Quando ho detto, sempre ieri: “attenzione a misurare le parole che si dicono”, mi riferivo al fatto di non aggiungere ulteriori allarmismi in un clima già denso di preoccupazioni.

Proprio la lunga storia del Morelli ci insegna che il popolo valtellinese, in decenni passati ed anche in anni più vicini a noi, si è sempre distinto come baluardo di accoglienza, cura e umanità: la tubercolosi ne è l'esempio più tangibile.

 

Desidero ribadire, che tutti coloro che sono coinvolti in queste operazioni di allestimento, accoglienza e cura dei malati di coronavirus, non sono certo degli sprovveduti e che quindi anche nel nostro ospedale sondalino, non ci si muove casualmente ma basandosi su tutte le normative predisposte per curare questo contagio.

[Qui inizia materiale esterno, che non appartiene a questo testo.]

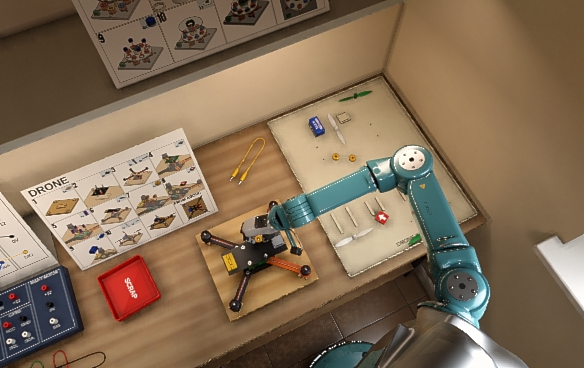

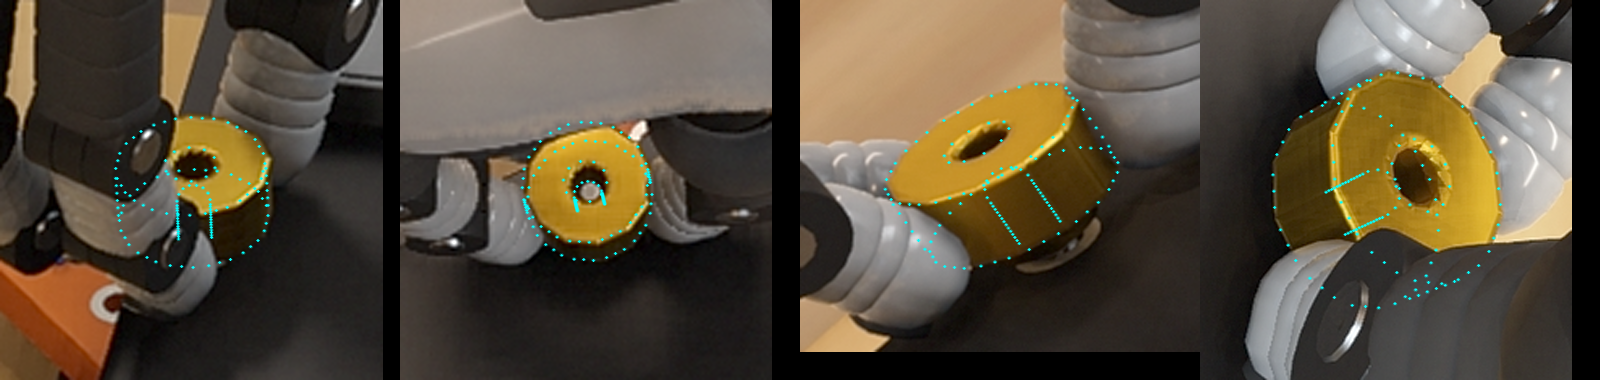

Deve essere a tutti noto, che il coinvolgimento delle varie unità operative del Morelli, anche se ci auguriamo di no, diviene una risorsa anche per un'eventuale e diffusa epidemia in valle.

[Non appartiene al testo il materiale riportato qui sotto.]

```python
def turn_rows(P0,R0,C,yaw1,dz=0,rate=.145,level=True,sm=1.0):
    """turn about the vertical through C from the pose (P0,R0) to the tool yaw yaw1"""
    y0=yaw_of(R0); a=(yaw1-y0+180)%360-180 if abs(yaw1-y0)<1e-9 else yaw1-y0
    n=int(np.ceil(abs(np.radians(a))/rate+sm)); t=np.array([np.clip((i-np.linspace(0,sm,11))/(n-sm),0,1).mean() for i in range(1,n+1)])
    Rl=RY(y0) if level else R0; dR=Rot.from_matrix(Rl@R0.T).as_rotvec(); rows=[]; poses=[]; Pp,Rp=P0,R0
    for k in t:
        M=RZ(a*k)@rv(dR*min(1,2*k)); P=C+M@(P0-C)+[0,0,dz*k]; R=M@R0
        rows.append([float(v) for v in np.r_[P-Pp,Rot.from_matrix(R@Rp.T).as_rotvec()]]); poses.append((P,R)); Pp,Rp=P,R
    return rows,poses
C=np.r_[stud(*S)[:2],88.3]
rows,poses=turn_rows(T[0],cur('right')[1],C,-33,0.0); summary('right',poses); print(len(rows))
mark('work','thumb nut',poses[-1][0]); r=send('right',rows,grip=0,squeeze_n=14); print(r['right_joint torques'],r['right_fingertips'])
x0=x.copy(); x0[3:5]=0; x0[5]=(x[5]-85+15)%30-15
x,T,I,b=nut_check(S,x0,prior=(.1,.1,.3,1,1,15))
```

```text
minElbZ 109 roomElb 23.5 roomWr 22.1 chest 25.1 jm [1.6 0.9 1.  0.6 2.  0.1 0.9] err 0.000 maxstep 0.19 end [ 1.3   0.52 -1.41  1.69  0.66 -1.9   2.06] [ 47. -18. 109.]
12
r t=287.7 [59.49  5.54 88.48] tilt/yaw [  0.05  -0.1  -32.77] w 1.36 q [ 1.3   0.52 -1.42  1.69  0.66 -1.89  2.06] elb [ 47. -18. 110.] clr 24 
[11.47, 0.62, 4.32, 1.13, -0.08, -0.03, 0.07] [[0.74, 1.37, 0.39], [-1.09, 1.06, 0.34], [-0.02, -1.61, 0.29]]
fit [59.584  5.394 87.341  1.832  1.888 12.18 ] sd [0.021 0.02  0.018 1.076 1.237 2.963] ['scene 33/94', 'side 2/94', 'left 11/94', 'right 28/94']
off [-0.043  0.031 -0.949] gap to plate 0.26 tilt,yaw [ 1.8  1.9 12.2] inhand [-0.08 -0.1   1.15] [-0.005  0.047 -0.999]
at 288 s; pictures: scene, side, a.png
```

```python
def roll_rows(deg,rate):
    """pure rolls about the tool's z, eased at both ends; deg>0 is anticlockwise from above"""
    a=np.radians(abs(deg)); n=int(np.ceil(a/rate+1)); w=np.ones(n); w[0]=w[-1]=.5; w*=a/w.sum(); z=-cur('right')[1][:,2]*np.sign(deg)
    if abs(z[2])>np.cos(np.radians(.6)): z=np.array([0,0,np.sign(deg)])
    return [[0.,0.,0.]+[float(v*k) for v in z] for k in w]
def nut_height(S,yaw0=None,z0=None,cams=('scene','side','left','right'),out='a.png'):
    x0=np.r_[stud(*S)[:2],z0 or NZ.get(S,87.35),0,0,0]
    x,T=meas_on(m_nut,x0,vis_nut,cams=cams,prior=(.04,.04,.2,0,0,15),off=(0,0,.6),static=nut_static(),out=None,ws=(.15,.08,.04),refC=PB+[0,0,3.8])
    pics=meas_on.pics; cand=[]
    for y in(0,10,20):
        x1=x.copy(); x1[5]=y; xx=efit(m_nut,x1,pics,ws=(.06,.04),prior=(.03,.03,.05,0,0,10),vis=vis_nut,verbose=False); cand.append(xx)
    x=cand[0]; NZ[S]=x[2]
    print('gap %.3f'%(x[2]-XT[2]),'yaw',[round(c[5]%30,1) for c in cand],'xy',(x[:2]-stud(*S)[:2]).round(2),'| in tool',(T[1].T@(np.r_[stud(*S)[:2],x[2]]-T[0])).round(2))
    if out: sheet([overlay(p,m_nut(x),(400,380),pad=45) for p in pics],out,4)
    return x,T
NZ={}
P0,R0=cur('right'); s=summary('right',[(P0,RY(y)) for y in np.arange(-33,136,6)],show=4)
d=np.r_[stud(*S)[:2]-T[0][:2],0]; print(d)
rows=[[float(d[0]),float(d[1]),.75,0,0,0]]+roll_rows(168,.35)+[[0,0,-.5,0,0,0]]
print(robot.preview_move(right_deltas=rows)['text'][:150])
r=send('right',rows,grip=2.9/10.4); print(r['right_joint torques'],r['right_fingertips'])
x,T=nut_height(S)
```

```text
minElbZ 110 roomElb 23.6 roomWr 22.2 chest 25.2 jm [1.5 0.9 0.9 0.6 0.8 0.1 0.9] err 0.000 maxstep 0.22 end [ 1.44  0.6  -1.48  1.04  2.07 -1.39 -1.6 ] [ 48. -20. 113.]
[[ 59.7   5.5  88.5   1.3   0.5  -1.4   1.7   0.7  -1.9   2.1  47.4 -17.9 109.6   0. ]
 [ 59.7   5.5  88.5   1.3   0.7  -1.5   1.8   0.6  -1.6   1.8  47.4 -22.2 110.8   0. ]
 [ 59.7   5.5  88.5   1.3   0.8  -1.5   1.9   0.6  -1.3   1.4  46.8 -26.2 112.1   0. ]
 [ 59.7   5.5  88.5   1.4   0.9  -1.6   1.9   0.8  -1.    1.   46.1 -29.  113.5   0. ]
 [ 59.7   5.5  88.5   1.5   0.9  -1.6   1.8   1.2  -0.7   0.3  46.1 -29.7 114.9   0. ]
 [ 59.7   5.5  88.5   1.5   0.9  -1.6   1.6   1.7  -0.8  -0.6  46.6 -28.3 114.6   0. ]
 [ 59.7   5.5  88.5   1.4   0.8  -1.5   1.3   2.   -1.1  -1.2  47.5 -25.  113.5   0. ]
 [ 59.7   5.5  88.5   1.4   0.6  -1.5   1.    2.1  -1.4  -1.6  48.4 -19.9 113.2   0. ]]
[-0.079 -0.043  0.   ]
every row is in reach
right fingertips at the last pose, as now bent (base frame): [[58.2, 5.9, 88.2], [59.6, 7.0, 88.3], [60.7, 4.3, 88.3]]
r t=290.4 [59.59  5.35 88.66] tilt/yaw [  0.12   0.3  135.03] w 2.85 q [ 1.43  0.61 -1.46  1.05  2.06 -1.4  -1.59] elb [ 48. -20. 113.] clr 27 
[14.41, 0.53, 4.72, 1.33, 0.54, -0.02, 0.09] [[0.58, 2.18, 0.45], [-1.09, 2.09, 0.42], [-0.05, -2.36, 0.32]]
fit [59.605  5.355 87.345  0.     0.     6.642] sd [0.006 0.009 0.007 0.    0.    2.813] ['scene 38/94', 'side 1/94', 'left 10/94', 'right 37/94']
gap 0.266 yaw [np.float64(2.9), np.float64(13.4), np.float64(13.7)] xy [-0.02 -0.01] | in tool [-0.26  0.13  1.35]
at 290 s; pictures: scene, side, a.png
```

Se con i dovuti scongiuri, ciò dovesse accadere avremo la fortuna di avere quell'ospedale sotto casa, che è perfettamente in grado di far fronte alla situazione. E se mi si consente di dirlo questo è un valore aggiunto per la popolazione della valle e delle vicine provincie confinanti.

 

Torno alla preoccupazione di quelle persone, per fortuna poche, che vedono il Morelli “in quarantena totale ma comunque capace di far uscire il coronavirus”. E' palesemente chiaro che i pazienti contagiati non possono venire in contatto con altri. Tutto avviene in ogni ospedale con particolari sistemi di protezione che interessano i pazienti e il personale sanitario predisposto alla loro cura e che da giorni sta svolgendo un opera professionale ed umana eroica.

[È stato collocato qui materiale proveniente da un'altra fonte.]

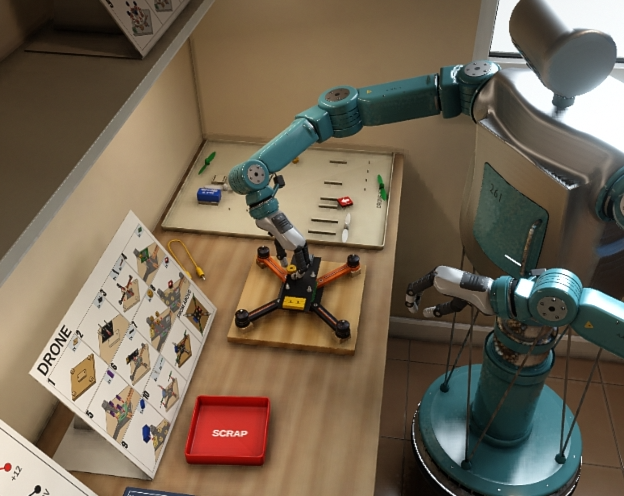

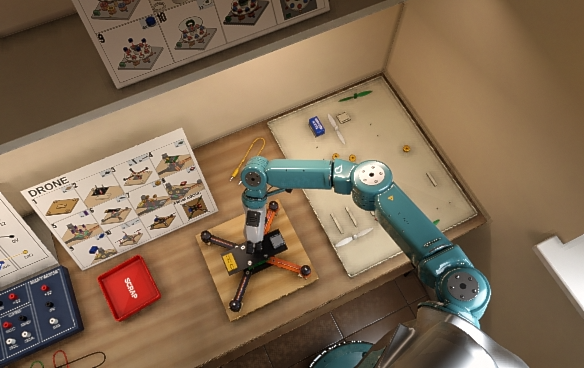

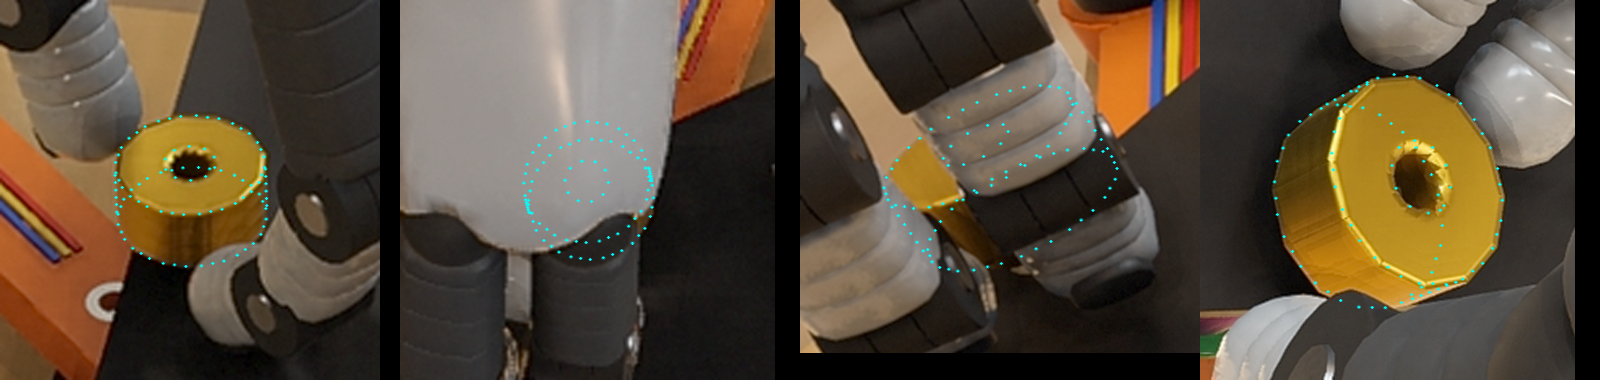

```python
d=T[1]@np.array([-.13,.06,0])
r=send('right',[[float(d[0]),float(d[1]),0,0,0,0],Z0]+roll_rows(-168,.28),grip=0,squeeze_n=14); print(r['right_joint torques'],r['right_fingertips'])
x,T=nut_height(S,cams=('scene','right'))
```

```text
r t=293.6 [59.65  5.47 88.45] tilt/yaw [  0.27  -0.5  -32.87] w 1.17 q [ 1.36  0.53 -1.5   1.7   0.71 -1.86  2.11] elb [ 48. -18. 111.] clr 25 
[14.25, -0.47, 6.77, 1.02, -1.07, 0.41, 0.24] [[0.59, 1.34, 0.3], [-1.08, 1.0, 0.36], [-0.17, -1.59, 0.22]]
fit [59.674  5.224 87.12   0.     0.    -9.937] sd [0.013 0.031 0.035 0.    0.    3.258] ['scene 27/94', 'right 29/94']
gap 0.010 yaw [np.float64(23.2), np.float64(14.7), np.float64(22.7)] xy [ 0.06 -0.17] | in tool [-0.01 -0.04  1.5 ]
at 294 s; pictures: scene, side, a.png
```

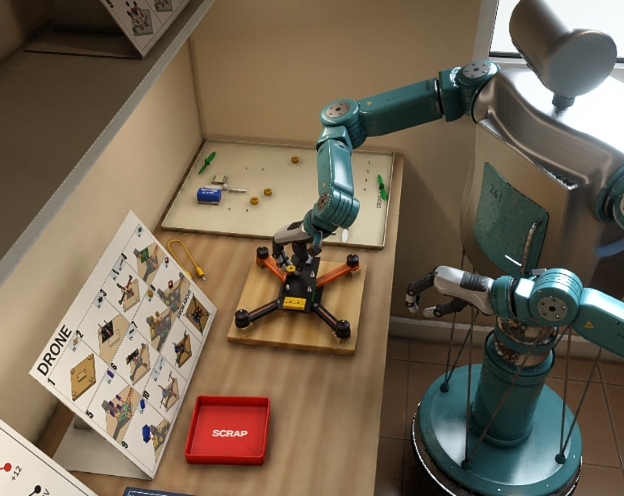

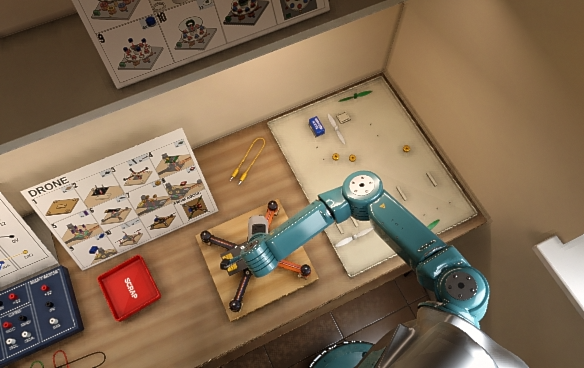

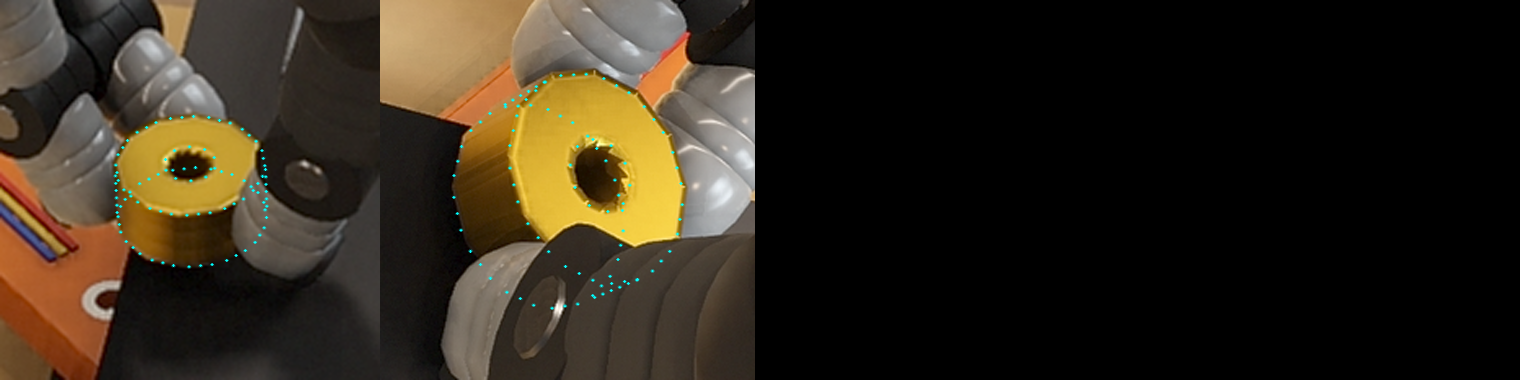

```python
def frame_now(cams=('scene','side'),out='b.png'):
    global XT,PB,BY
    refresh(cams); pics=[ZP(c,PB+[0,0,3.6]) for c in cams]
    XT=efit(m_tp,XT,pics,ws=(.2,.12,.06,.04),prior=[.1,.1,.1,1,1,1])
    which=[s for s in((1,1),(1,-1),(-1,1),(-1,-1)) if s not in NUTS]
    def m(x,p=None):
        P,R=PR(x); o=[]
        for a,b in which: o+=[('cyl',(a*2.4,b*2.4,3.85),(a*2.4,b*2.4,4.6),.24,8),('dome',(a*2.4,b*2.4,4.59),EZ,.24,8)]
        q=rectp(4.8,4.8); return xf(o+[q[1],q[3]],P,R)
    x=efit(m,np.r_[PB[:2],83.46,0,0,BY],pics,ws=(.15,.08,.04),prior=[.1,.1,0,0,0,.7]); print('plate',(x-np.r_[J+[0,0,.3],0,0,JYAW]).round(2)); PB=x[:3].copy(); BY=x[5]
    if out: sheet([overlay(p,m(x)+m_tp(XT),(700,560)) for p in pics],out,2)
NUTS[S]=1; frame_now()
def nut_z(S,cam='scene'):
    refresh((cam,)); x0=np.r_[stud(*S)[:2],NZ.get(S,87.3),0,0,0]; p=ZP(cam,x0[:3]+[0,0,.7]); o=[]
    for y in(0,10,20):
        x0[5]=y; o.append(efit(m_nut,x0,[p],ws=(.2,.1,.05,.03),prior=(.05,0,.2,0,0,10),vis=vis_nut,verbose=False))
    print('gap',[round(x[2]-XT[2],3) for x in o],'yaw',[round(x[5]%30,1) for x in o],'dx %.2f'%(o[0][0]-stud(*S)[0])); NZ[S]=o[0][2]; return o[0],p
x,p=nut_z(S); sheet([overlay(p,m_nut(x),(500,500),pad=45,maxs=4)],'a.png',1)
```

Tutti i protocolli attuati, non sono stati certo stabiliti all'acqua di rose, così tanto per fare. L'intero iter è stato formulato al fine di curare i pazienti infettati dal Covid 19 ed anche tutelare gli altri che per vari motivi giungono o sono ricoverati negli ospedali dove ci sono questi blocchi.

Dunque cari signori dalla facile favella, capaci di emettere ingiustificate e allarmistiche sentenze, vi chiedo di riflettere e vi rinnovo l'invito: prima di pensare “ad un epidemico Morelli”, attuate tutte quelle precauzioni che ormai dovrebbero essere già largamente in uso.

Intanto nel frattempo, un grazie a tutto il personale del Morelli che è impegnato in questa circostanza.